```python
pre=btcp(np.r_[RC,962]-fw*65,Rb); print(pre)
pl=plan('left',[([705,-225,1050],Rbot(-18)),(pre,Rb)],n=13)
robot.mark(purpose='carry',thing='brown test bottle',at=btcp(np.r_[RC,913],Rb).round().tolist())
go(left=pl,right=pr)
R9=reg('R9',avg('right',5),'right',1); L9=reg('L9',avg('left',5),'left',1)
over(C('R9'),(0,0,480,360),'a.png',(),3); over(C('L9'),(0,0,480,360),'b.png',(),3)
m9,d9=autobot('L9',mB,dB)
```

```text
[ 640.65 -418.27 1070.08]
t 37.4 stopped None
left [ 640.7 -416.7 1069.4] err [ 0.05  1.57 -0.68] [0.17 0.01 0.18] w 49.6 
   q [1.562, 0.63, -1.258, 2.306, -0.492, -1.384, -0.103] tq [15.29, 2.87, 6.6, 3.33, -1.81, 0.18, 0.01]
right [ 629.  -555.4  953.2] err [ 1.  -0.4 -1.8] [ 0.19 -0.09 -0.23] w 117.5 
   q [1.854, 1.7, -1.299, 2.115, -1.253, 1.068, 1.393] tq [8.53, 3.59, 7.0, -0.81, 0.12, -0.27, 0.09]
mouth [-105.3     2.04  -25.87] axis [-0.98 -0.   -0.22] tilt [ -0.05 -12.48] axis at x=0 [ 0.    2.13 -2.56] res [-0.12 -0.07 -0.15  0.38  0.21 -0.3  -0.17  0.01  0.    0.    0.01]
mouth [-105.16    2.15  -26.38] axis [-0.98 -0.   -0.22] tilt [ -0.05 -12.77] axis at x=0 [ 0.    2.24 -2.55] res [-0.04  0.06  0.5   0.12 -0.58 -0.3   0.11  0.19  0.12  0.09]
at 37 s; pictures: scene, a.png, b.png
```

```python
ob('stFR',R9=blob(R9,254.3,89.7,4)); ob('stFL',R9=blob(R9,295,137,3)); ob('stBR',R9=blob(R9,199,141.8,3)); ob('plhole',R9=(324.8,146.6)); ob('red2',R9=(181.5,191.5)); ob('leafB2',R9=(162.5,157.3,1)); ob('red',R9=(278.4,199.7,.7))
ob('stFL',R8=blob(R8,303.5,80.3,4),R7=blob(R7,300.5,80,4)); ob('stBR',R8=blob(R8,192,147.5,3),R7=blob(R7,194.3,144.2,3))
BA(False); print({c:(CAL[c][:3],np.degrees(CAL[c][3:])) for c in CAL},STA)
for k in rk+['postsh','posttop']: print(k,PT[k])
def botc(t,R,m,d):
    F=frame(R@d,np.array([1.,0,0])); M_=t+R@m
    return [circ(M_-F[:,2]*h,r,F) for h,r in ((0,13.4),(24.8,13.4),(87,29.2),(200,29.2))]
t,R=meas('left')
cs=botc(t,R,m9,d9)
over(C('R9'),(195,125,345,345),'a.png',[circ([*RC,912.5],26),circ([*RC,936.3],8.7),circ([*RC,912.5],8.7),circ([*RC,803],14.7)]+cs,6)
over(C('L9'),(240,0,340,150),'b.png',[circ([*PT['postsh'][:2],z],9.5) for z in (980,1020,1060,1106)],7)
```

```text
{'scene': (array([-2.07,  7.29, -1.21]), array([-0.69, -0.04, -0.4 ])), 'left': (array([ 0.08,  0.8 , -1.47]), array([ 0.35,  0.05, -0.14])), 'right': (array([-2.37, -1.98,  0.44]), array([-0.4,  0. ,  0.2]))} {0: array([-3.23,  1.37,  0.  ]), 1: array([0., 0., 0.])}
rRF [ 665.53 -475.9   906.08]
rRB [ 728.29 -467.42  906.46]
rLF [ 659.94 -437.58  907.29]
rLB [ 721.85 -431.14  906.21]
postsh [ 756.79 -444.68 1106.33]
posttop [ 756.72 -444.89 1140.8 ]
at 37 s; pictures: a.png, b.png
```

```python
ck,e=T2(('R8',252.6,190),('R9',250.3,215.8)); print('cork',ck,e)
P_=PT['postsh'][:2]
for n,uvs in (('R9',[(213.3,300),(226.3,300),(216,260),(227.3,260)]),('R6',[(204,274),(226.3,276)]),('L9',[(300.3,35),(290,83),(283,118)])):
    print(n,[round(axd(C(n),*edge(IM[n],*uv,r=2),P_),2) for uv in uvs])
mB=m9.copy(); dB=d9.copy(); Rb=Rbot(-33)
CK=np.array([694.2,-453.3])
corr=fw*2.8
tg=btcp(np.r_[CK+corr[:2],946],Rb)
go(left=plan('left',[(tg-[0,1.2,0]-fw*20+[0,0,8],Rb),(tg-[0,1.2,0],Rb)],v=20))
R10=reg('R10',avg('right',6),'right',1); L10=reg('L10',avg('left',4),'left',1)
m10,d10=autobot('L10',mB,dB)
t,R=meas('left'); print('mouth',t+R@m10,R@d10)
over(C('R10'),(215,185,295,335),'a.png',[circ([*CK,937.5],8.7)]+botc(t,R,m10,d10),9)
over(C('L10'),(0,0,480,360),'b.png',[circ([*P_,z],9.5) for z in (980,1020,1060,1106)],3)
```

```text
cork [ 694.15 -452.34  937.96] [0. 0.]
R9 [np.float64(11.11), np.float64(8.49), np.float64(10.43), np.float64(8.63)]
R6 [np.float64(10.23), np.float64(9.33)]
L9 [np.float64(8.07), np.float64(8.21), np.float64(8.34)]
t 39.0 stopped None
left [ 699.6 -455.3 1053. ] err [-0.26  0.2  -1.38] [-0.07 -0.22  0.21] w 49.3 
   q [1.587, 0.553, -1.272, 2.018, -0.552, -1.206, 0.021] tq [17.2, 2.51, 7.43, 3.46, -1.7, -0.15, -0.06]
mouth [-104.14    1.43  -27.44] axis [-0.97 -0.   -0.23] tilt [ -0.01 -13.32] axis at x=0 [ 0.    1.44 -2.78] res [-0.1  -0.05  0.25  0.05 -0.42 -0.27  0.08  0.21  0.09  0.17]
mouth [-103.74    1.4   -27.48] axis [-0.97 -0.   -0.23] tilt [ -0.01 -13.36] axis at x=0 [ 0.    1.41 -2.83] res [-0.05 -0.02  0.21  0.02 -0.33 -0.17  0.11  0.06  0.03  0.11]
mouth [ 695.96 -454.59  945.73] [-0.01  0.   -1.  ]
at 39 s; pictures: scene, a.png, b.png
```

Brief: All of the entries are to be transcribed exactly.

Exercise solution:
```python
pre=btcp(np.r_[RC,962]-fw*65,Rb); print(pre)
pl=plan('left',[([705,-225,1050],Rbot(-18)),(pre,Rb)],n=13)
robot.mark(purpose='carry',thing='brown test bottle',at=btcp(np.r_[RC,913],Rb).round().tolist())
go(left=pl,right=pr)
R9=reg('R9',avg('right',5),'right',1); L9=reg('L9',avg('left',5),'left',1)
over(C('R9'),(0,0,480,360),'a.png',(),3); over(C('L9'),(0,0,480,360),'b.png',(),3)
m9,d9=autobot('L9',mB,dB)
```

```text
[ 640.65 -418.27 1070.08]
t 37.4 stopped None
left [ 640.7 -416.7 1069.4] err [ 0.05  1.57 -0.68] [0.17 0.01 0.18] w 49.6 
   q [1.562, 0.63, -1.258, 2.306, -0.492, -1.384, -0.103] tq [15.29, 2.87, 6.6, 3.33, -1.81, 0.18, 0.01]
right [ 629.  -555.4  953.2] err [ 1.  -0.4 -1.8] [ 0.19 -0.09 -0.23] w 117.5 
   q [1.854, 1.7, -1.299, 2.115, -1.253, 1.068, 1.393] tq [8.53, 3.59, 7.0, -0.81, 0.12, -0.27, 0.09]
mouth [-105.3     2.04  -25.87] axis [-0.98 -0.   -0.22] tilt [ -0.05 -12.48] axis at x=0 [ 0.    2.13 -2.56] res [-0.12 -0.07 -0.15  0.38  0.21 -0.3  -0.17  0.01  0.    0.    0.01]
mouth [-105.16    2.15  -26.38] axis [-0.98 -0.   -0.22] tilt [ -0.05 -12.77] axis at x=0 [ 0.    2.24 -2.55] res [-0.04  0.06  0.5   0.12 -0.58 -0.3   0.11  0.19  0.12  0.09]
at 37 s; pictures: scene, a.png, b.png
```

```python
ob('stFR',R9=blob(R9,254.3,89.7,4)); ob('stFL',R9=blob(R9,295,137,3)); ob('stBR',R9=blob(R9,199,141.8,3)); ob('plhole',R9=(324.8,146.6)); ob('red2',R9=(181.5,191.5)); ob('leafB2',R9=(162.5,157.3,1)); ob('red',R9=(278.4,199.7,.7))
ob('stFL',R8=blob(R8,303.5,80.3,4),R7=blob(R7,300.5,80,4)); ob('stBR',R8=blob(R8,192,147.5,3),R7=blob(R7,194.3,144.2,3))
BA(False); print({c:(CAL[c][:3],np.degrees(CAL[c][3:])) for c in CAL},STA)
for k in rk+['postsh','posttop']: print(k,PT[k])
def botc(t,R,m,d):
    F=frame(R@d,np.array([1.,0,0])); M_=t+R@m
    return [circ(M_-F[:,2]*h,r,F) for h,r in ((0,13.4),(24.8,13.4),(87,29.2),(200,29.2))]
t,R=meas('left')
cs=botc(t,R,m9,d9)
over(C('R9'),(195,125,345,345),'a.png',[circ([*RC,912.5],26),circ([*RC,936.3],8.7),circ([*RC,912.5],8.7),circ([*RC,803],14.7)]+cs,6)
over(C('L9'),(240,0,340,150),'b.png',[circ([*PT['postsh'][:2],z],9.5) for z in (980,1020,1060,1106)],7)
```

```text
{'scene': (array([-2.07,  7.29, -1.21]), array([-0.69, -0.04, -0.4 ])), 'left': (array([ 0.08,  0.8 , -1.47]), array([ 0.35,  0.05, -0.14])), 'right': (array([-2.37, -1.98,  0.44]), array([-0.4,  0. ,  0.2]))} {0: array([-3.23,  1.37,  0.  ]), 1: array([0., 0., 0.])}
rRF [ 665.53 -475.9   906.08]
rRB [ 728.29 -467.42  906.46]
rLF [ 659.94 -437.58  907.29]
rLB [ 721.85 -431.14  906.21]
postsh [ 756.79 -444.68 1106.33]
posttop [ 756.72 -444.89 1140.8 ]
at 37 s; pictures: a.png, b.png
```

```python
ck,e=T2(('R8',252.6,190),('R9',250.3,215.8)); print('cork',ck,e)
P_=PT['postsh'][:2]
for n,uvs in (('R9',[(213.3,300),(226.3,300),(216,260),(227.3,260)]),('R6',[(204,274),(226.3,276)]),('L9',[(300.3,35),(290,83),(283,118)])):
    print(n,[round(axd(C(n),*edge(IM[n],*uv,r=2),P_),2) for uv in uvs])
mB=m9.copy(); dB=d9.copy(); Rb=Rbot(-33)
CK=np.array([694.2,-453.3])
corr=fw*2.8
tg=btcp(np.r_[CK+corr[:2],946],Rb)
go(left=plan('left',[(tg-[0,1.2,0]-fw*20+[0,0,8],Rb),(tg-[0,1.2,0],Rb)],v=20))
R10=reg('R10',avg('right',6),'right',1); L10=reg('L10',avg('left',4),'left',1)
m10,d10=autobot('L10',mB,dB)
t,R=meas('left'); print('mouth',t+R@m10,R@d10)
over(C('R10'),(215,185,295,335),'a.png',[circ([*CK,937.5],8.7)]+botc(t,R,m10,d10),9)
over(C('L10'),(0,0,480,360),'b.png',[circ([*P_,z],9.5) for z in (980,1020,1060,1106)],3)
```

```text
cork [ 694.15 -452.34  937.96] [0. 0.]
R9 [np.float64(11.11), np.float64(8.49), np.float64(10.43), np.float64(8.63)]
R6 [np.float64(10.23), np.float64(9.33)]
L9 [np.float64(8.07), np.float64(8.21), np.float64(8.34)]
t 39.0 stopped None
left [ 699.6 -455.3 1053. ] err [-0.26  0.2  -1.38] [-0.07 -0.22  0.21] w 49.3 
   q [1.587, 0.553, -1.272, 2.018, -0.552, -1.206, 0.021] tq [17.2, 2.51, 7.43, 3.46, -1.7, -0.15, -0.06]
mouth [-104.14    1.43  -27.44] axis [-0.97 -0.   -0.23] tilt [ -0.01 -13.32] axis at x=0 [ 0.    1.44 -2.78] res [-0.1  -0.05  0.25  0.05 -0.42 -0.27  0.08  0.21  0.09  0.17]
mouth [-103.74    1.4   -27.48] axis [-0.97 -0.   -0.23] tilt [ -0.01 -13.36] axis at x=0 [ 0.    1.41 -2.83] res [-0.05 -0.02  0.21  0.02 -0.33 -0.17  0.11  0.06  0.03  0.11]
mouth [ 695.96 -454.59  945.73] [-0.01  0.   -1.  ]
at 39 s; pictures: scene, a.png, b.png
```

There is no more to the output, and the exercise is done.